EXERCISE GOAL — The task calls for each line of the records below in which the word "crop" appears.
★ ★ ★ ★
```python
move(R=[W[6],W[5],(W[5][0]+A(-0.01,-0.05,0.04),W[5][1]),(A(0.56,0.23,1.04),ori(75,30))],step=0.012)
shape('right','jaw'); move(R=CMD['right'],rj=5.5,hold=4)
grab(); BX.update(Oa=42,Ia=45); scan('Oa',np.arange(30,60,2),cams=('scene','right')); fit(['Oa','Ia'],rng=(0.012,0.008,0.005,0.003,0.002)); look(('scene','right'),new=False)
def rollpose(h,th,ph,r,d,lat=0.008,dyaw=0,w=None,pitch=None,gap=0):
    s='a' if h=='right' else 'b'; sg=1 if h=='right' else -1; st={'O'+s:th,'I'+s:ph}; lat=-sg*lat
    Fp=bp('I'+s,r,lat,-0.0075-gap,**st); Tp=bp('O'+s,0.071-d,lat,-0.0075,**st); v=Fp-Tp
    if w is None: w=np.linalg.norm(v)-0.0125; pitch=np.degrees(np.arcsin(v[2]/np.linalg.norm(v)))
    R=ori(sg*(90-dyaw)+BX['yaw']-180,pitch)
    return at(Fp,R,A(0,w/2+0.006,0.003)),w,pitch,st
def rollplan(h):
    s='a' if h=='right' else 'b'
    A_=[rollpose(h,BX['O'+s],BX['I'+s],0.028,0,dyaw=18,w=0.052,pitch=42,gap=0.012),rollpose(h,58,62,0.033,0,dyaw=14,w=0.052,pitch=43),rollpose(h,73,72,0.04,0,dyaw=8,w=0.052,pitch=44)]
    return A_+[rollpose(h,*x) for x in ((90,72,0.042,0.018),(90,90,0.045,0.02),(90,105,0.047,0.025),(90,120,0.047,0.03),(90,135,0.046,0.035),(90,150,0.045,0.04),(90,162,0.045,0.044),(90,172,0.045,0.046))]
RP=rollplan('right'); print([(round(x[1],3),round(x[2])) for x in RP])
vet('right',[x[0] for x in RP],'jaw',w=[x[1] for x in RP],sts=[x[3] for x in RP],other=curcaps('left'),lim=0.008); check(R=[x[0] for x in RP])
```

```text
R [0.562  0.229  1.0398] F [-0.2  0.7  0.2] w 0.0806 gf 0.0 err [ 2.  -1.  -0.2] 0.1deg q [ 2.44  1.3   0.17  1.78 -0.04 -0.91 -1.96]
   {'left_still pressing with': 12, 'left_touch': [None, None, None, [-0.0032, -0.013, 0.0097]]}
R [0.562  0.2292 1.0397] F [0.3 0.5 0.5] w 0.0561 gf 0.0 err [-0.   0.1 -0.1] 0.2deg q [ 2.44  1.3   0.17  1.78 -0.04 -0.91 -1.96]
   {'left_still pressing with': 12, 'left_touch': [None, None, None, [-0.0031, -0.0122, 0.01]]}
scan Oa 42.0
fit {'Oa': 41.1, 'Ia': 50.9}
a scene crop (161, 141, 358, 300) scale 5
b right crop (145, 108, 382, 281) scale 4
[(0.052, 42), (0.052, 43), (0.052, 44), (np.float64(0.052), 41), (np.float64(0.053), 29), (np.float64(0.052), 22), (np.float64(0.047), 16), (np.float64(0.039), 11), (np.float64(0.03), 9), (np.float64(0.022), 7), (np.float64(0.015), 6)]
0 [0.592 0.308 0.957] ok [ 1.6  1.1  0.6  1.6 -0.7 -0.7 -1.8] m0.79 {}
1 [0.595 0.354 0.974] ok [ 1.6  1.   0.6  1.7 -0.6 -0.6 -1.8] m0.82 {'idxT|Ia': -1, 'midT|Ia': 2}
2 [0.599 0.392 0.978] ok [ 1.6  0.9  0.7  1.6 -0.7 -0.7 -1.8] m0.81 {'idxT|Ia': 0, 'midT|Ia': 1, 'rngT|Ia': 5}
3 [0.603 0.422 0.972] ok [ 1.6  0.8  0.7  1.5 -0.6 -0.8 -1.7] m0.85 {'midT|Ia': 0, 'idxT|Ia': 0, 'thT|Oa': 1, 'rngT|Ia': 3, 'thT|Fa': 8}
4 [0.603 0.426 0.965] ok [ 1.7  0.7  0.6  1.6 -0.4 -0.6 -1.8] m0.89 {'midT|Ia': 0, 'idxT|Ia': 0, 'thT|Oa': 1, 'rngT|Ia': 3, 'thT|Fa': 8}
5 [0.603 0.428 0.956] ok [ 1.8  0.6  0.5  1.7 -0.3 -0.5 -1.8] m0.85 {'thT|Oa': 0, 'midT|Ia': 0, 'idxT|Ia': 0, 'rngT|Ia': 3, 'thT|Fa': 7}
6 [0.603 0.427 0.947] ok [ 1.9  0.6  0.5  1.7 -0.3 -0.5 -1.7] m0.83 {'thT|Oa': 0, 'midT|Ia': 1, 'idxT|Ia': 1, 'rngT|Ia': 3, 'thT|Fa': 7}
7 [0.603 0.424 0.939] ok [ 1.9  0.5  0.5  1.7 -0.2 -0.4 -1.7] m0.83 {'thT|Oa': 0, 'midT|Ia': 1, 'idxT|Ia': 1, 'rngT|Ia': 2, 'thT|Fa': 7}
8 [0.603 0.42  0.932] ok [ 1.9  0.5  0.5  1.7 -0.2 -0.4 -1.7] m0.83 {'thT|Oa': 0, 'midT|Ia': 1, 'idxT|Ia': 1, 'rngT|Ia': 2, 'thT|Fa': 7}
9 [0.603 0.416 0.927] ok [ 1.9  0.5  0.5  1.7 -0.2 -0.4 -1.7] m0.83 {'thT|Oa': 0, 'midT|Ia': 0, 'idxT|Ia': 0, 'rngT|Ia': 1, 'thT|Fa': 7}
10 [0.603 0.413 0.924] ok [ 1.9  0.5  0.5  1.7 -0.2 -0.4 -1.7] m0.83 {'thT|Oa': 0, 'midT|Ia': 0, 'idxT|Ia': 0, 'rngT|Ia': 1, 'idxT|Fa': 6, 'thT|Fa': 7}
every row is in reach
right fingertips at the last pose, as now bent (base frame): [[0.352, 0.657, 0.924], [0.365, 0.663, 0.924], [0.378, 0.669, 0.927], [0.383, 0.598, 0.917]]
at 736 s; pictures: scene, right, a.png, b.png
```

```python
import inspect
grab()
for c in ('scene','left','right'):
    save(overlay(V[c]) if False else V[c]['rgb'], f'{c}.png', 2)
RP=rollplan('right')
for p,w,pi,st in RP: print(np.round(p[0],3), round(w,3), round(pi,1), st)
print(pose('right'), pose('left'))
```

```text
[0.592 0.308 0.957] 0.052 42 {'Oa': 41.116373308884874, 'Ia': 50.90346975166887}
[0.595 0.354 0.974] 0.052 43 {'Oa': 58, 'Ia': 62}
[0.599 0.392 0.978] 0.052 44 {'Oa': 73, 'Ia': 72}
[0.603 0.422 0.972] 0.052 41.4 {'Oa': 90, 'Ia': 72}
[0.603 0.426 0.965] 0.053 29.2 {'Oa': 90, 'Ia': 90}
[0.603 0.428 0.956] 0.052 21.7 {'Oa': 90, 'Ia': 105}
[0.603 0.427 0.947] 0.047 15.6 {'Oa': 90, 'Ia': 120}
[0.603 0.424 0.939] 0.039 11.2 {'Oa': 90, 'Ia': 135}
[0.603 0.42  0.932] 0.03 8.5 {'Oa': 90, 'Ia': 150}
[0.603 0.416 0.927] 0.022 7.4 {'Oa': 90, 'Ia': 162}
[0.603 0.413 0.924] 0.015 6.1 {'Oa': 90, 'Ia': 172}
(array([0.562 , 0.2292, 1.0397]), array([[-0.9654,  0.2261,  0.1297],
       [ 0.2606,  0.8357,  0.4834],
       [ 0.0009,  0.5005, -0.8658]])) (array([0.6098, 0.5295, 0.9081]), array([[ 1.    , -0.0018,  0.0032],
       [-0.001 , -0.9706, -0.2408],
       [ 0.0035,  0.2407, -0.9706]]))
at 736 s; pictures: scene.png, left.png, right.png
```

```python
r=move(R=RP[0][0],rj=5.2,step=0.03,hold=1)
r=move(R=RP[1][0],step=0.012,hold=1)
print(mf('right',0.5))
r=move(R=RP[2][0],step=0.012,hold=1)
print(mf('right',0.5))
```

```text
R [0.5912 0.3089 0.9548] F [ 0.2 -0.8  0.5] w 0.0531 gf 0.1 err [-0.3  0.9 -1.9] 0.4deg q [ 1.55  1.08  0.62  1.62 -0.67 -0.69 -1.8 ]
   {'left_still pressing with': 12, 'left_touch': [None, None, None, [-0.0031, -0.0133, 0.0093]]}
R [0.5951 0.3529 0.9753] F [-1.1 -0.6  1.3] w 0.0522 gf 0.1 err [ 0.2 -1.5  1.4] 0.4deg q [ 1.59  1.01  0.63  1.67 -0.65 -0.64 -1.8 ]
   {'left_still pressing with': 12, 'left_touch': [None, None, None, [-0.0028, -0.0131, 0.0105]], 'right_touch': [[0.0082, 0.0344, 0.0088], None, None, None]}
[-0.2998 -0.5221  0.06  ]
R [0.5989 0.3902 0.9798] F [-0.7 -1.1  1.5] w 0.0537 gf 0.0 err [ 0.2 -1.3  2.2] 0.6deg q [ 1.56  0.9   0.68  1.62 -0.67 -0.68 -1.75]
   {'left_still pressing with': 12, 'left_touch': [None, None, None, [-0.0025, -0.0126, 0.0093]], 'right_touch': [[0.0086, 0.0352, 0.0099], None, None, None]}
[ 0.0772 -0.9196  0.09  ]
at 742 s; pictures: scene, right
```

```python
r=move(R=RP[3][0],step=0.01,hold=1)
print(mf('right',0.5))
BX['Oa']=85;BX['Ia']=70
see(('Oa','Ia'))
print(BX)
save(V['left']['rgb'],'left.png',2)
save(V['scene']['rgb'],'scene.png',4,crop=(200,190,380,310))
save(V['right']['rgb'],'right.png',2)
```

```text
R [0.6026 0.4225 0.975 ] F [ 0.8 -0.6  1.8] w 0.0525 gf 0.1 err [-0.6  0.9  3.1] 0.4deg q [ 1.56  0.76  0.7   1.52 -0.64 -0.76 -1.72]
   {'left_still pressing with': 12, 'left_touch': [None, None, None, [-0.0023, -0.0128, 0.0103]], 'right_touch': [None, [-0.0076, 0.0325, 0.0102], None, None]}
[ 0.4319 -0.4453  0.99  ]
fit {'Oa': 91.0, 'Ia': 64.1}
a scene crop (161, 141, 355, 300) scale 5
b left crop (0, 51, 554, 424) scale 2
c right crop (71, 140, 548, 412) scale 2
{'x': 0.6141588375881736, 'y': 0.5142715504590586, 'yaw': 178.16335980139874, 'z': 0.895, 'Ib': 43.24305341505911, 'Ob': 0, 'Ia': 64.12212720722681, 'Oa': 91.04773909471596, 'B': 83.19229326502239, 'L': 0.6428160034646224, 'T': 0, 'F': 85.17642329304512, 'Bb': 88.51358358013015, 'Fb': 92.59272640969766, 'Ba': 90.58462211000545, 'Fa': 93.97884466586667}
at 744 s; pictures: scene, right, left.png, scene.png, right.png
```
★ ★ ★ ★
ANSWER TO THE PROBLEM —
a scene crop (161, 141, 358, 300) scale 5
b right crop (145, 108, 382, 281) scale 4
save(V['scene']['rgb'],'scene.png',4,crop=(200,190,380,310))
a scene crop (161, 141, 355, 300) scale 5
b left crop (0, 51, 554, 424) scale 2
c right crop (71, 140, 548, 412) scale 2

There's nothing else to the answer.